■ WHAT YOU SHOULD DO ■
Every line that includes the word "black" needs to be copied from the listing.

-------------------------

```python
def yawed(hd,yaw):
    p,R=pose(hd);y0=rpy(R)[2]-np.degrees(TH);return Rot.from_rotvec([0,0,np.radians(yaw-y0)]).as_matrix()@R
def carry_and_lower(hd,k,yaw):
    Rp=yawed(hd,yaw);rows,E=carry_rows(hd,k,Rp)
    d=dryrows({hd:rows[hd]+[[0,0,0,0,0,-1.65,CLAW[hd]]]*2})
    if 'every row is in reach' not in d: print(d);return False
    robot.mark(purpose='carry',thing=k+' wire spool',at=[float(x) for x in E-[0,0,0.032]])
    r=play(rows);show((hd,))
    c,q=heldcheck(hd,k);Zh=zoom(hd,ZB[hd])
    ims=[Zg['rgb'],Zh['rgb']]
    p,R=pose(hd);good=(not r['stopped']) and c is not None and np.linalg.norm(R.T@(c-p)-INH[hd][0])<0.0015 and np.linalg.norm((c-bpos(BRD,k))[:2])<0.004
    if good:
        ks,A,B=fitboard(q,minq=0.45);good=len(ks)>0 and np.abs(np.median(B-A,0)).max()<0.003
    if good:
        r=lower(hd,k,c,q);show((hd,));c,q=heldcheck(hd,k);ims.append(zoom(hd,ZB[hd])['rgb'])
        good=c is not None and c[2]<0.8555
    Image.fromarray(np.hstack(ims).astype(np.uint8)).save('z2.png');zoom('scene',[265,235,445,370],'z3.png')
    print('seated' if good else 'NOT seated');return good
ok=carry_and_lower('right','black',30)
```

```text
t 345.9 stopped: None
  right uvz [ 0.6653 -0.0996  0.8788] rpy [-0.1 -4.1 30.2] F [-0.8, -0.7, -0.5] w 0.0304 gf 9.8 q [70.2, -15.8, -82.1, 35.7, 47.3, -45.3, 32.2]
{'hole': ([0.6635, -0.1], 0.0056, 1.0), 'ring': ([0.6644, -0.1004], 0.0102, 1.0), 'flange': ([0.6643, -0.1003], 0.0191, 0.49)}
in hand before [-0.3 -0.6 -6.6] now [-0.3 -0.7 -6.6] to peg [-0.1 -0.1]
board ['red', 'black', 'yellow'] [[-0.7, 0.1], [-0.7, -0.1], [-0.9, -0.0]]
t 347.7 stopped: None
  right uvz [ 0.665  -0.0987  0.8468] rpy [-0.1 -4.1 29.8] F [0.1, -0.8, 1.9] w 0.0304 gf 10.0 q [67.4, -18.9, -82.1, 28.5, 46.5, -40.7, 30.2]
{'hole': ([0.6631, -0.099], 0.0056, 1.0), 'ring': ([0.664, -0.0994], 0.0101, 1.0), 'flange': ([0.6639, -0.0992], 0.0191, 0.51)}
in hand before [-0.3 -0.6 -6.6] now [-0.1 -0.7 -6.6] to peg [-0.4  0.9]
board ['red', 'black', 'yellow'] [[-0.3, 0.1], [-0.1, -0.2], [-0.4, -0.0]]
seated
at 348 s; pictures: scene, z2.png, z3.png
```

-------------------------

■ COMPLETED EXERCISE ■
ok=carry_and_lower('right','black',30)
board ['red', 'black', 'yellow'] [[-0.7, 0.1], [-0.7, -0.1], [-0.9, -0.0]]
board ['red', 'black', 'yellow'] [[-0.3, 0.1], [-0.1, -0.2], [-0.4, -0.0]]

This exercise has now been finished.